Using the list as the argument of the pure function

Question

I know some function is listable, such that

Sin@{1,2,3,4,5}

gives

{Sin[1], Sin[2], Sin[3], Sin[4], Sin[5]}

By reading some fundamental tutorials, I know the Listable is an efficient way to speed up the calculation so I want all my functions are Listable when applied to the list. Now I want to define this function: $f(x,y,z)=x+y^z$ and use it to calculate a list,for example $1+2^3$ and $4+5^6$.
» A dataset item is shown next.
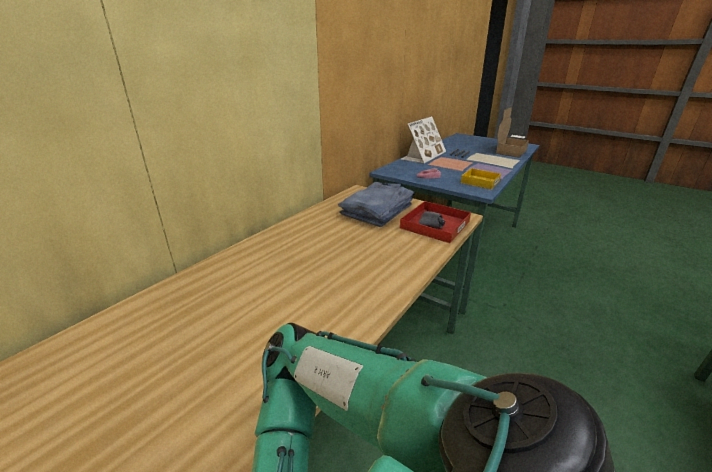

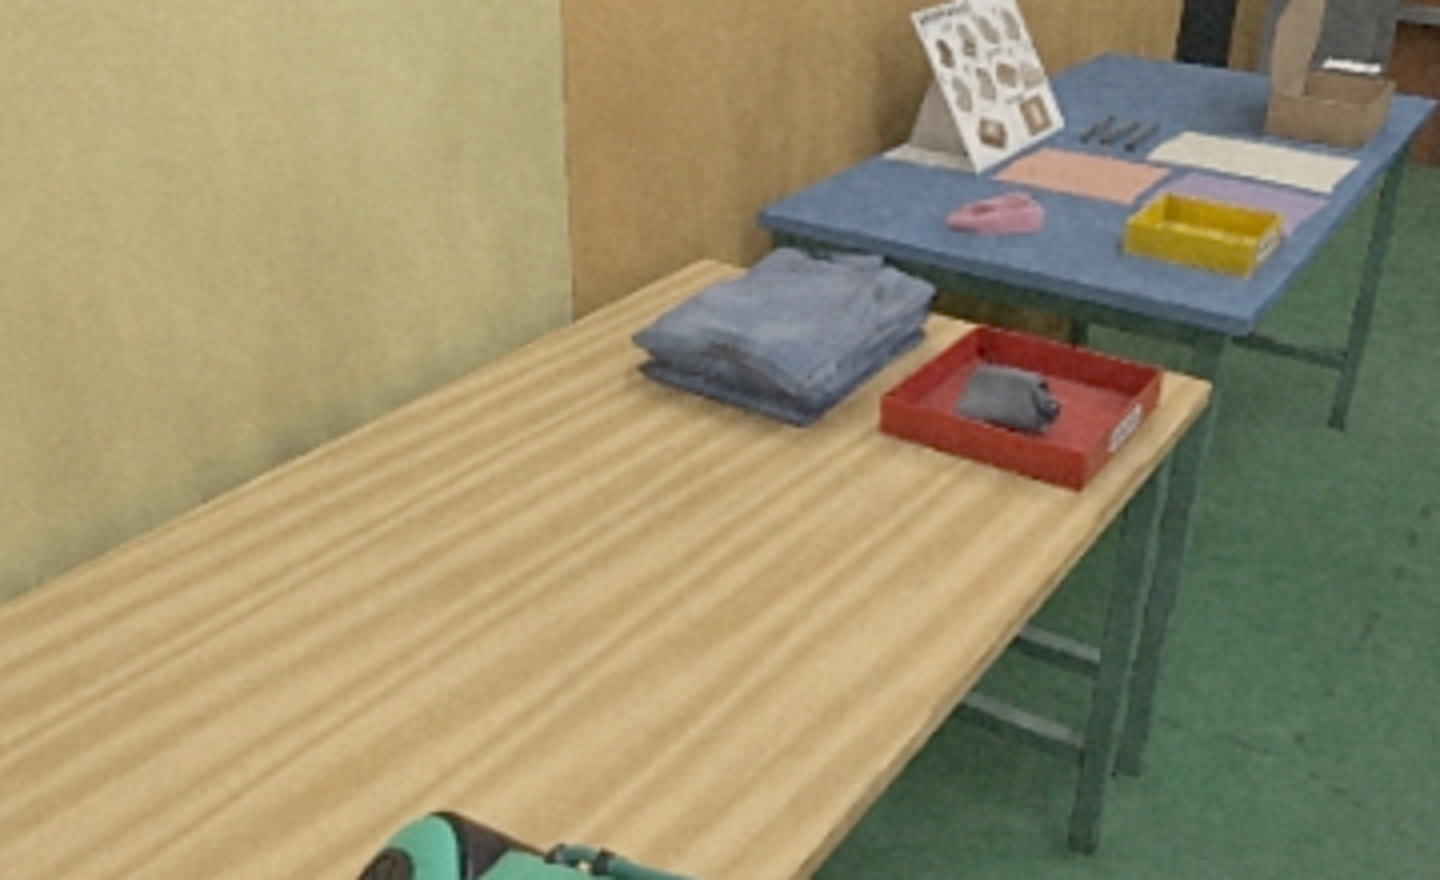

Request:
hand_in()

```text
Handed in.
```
f = #[[1]] + #[[2]]^#[[3]] &
SetAttributes[f, Listable]
f@{{1, 2, 3}, {4, 5, 6}}

I don't get the result. How can I write a pure function listable using the list as the argument?

Answer 1

I don't think making functions Listable is a good way to speed up computations, and in fact it can cause a slow down as discussed in this answer by @LeonidShifrin to the question Two ways to map a function on a list: Which one is faster?. Let's take your example. Here is how you can make f Listable:

SetAttributes[f, Listable];
f[x_, y_, z_] := x + y^z

For your example input:

f[{1, 4}, {2, 5}, {3, 6}]

{9, 15629}

This example is simple enough that a Trace might be helpful in understanding the process:

Trace[f[{1, 4}, {2, 5}, {3, 6}]]

{f[{1,4},{2,5},{3,6}],{f[1,2,3],f[4,5,6]},{f[1,2,3],1+2^3,{2^3,8},1+8,9},{f[4,5,6],4+5^6,{5^6,15625},4+15625,15629},{9,15629}}

The Listable attribute causes f[{1, 4}, {2, 5}, {3, 6}] to evaluate to {f[1, 2, 3], f[4, 5, 6]}. But, this evaluation is done in top-level code, so it is slow. Also, none of the arithmetic operations are vectorized (I will explain this later). Now, let's compare this with the same function with Listable set to false:

ClearAttributes[g, Listable]
g[x_, y_, z_] := x + y^z

Here is a timing comparison between f and g:

{arg1, arg2, arg3} = RandomReal[10, {3, 10^6}];

r1 = f[arg1, arg2, arg3]; //AbsoluteTiming
r2 = g[arg1, arg2, arg3]; //AbsoluteTiming

r1 === r2

{1.24893, Null}

{0.00895, Null}

True

We see that g is more than 2 orders of magnitude faster. This is because g only has one top level evaluation before doing the vectorized Plus and Power evaluations (by vectorized I mean their listability is built-in to the kernel when dealing with packed arrays). Again, a Trace might be helpful here:

Trace @ g[
    Developer`ToPackedArray@{1, 4},
    Developer`ToPackedArray@{2, 5},
    Developer`ToPackedArray@{3, 6}
]

{{Developer`ToPackedArray[{1,4}],{1,4}},{Developer`ToPackedArray[{2,5}],{2,5}},{Developer`ToPackedArray[{3,6}],{3,6}},g[{1,4},{2,5},{3,6}],{1,4}+{2,5}^{3,6},{{2,5}^{3,6},{8,15625}},{1,4}+{8,15625},{9,15629}}

The arguments to g need to be packed in order for the Plus/Power evaluations to be vectorized (fast). Notice how {2, 5}^{3,6} evaluates directly to {8, 15625}. That is, there is no intermediate step of {2, 5}^{3, 6} evaluating to {2^3, 5^6} and then evaluating 2^3. and5^6`. This is why vectorized arithmetic is so much faster than non-vectorized arithmetic. If we didn't use packed arrays:

Trace @ g[
    {1, 4},
    {2, 5},
    {3, 6}
]

{g[{1,4},{2,5},{3,6}],{1,4}+{2,5}^{3,6},{{2,5}^{3,6},{2^3,5^6},{2^3,8},{5^6,15625},{8,15625}},{1,4}+{8,15625},{1+8,4+15625},{1+8,9},{4+15625,15629},{9,15629}}

Notice how this time there are many extra arithmetic operations when compared to the vectorized (packed) version above. The moral of the story is that giving a function the Listable attribute can be useful for simplifying code, but it is rarely beneficial for improving speed.